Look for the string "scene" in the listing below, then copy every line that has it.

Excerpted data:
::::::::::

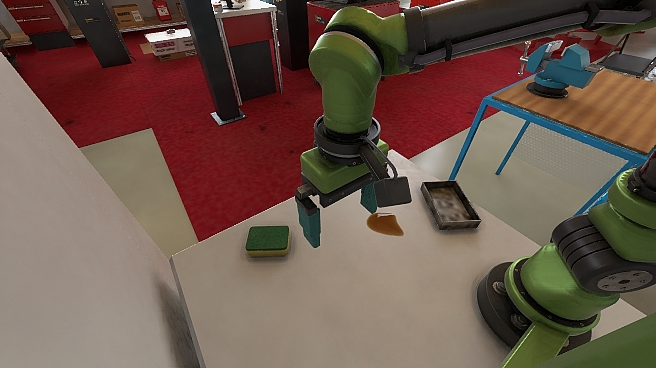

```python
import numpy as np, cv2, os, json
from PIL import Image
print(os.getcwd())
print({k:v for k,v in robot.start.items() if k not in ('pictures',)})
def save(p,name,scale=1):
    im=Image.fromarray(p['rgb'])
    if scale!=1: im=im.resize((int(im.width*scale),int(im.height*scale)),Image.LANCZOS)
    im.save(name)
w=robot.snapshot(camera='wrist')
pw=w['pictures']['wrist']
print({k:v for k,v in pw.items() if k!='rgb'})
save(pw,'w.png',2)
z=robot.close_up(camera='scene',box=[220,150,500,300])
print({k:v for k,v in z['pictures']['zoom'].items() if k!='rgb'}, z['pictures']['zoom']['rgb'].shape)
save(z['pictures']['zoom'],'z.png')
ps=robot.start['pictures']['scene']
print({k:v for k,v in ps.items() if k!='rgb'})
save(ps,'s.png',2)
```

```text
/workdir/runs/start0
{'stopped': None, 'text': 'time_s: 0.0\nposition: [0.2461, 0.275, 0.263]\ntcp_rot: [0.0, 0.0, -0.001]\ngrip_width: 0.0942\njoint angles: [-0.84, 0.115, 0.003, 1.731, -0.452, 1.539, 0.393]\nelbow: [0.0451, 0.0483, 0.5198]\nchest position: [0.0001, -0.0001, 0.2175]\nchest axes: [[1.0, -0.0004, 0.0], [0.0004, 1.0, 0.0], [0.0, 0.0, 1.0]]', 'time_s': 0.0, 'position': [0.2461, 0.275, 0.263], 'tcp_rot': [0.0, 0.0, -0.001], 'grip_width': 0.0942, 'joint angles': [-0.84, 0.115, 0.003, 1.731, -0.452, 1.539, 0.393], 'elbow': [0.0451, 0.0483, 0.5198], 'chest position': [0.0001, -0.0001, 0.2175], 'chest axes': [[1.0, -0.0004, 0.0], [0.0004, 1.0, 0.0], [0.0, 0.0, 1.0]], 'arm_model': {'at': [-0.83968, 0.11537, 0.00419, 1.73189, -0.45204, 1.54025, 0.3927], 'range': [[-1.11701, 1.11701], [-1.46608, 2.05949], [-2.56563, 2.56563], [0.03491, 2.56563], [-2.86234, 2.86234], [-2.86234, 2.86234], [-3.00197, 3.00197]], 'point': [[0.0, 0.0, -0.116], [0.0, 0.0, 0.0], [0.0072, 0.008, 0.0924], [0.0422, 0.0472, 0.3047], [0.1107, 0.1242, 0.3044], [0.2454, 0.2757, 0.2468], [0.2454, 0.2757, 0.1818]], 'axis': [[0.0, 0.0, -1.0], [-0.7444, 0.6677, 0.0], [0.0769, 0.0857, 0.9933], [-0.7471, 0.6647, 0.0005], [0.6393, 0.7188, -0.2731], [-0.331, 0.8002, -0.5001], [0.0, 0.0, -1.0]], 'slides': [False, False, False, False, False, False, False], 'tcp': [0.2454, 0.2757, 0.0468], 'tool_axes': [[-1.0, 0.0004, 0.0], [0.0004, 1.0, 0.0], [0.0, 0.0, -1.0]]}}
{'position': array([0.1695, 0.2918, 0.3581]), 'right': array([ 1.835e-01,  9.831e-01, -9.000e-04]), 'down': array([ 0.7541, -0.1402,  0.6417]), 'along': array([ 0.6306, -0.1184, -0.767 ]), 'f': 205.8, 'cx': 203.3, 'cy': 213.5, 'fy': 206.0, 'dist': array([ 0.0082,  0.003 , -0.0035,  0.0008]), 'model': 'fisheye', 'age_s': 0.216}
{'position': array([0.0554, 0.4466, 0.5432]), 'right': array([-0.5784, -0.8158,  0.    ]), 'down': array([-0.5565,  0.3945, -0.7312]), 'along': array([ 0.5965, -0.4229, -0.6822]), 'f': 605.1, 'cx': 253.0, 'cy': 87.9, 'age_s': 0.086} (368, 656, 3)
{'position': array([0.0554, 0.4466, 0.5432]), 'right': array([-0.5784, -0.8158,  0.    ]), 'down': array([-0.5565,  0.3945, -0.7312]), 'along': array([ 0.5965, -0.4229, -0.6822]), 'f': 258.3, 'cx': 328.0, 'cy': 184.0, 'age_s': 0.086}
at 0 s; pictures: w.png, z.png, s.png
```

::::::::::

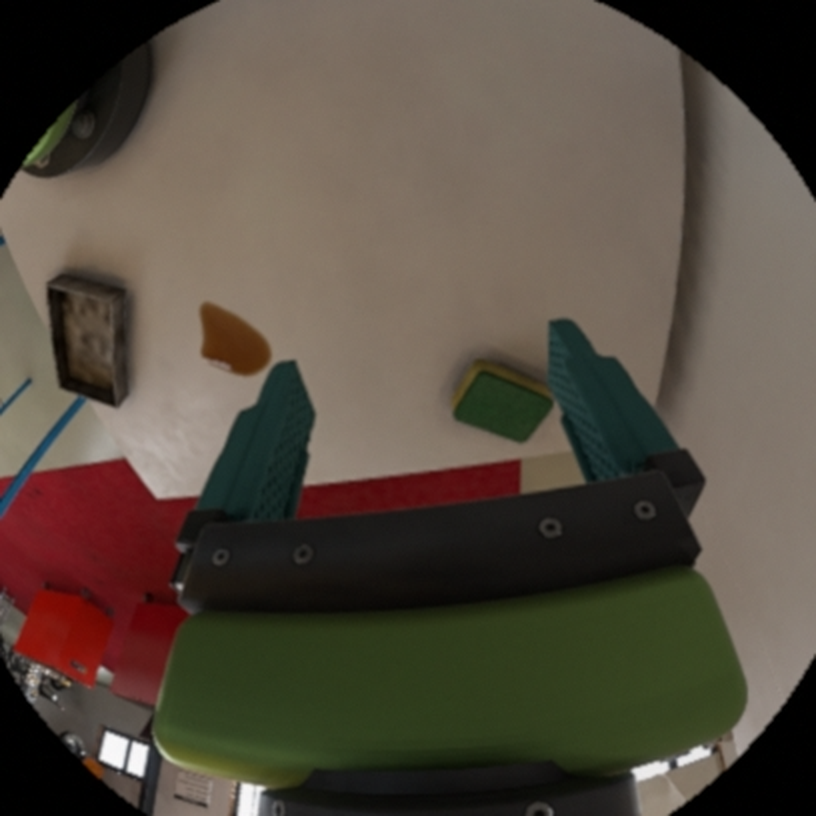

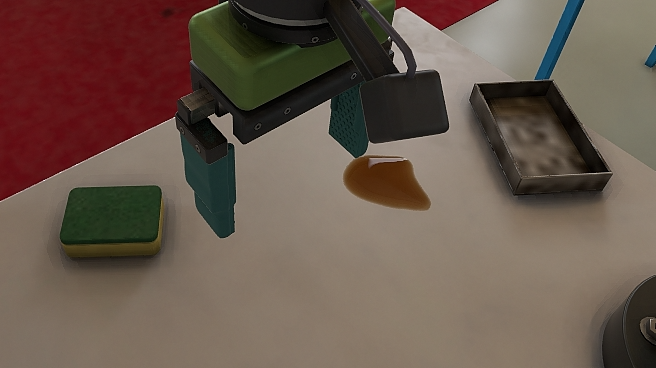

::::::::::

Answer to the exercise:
z=robot.close_up(camera='scene',box=[220,150,500,300])
ps=robot.start['pictures']['scene']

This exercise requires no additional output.